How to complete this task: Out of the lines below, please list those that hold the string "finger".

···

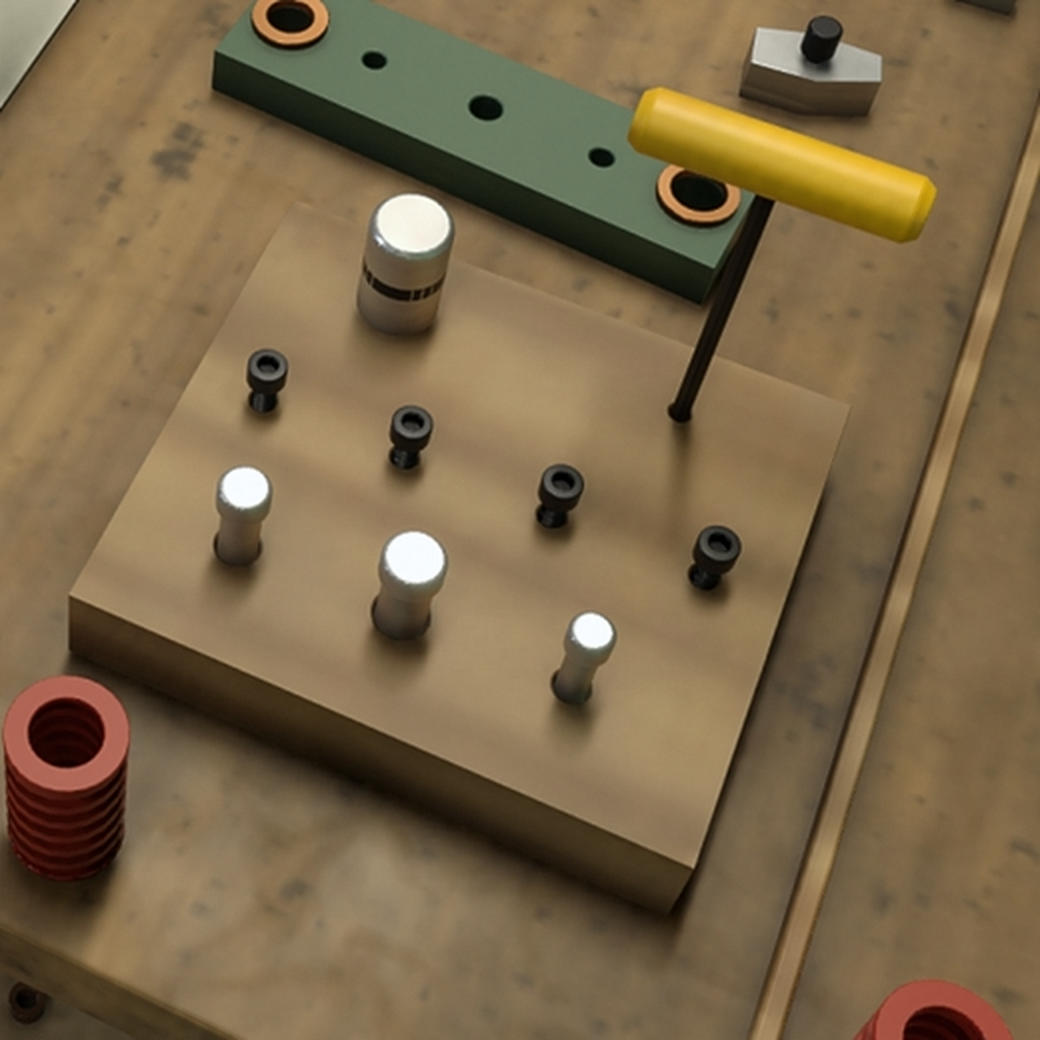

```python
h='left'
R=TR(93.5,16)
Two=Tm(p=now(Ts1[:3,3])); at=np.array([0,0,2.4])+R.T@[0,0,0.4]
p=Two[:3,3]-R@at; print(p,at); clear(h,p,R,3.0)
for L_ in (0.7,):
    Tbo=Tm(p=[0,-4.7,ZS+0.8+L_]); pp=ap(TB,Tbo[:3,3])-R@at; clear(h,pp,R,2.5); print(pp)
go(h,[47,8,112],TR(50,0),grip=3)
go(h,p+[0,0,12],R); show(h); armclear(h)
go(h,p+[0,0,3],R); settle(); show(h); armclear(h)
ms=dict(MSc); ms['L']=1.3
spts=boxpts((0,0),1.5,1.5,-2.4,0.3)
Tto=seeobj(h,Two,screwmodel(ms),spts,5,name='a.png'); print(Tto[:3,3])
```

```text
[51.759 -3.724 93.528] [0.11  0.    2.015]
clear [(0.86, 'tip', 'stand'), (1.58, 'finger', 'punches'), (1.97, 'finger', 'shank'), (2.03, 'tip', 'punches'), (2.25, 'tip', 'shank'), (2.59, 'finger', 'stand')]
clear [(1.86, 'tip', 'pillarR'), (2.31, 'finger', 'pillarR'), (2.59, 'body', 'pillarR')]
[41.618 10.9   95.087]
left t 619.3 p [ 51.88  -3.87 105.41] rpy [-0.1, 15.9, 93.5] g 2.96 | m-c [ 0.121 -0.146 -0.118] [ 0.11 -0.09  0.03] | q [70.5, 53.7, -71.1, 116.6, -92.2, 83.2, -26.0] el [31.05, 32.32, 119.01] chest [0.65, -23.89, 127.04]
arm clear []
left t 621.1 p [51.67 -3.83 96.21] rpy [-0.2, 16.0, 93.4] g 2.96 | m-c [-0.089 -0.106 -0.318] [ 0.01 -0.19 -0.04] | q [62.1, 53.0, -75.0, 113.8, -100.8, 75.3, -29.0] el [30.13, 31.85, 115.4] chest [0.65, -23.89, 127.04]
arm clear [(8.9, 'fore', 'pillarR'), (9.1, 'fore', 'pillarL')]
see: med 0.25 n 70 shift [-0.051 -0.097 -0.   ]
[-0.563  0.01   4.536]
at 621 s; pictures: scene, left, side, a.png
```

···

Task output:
clear [(0.86, 'tip', 'stand'), (1.58, 'finger', 'punches'), (1.97, 'finger', 'shank'), (2.03, 'tip', 'punches'), (2.25, 'tip', 'shank'), (2.59, 'finger', 'stand')]
clear [(1.86, 'tip', 'pillarR'), (2.31, 'finger', 'pillarR'), (2.59, 'body', 'pillarR')]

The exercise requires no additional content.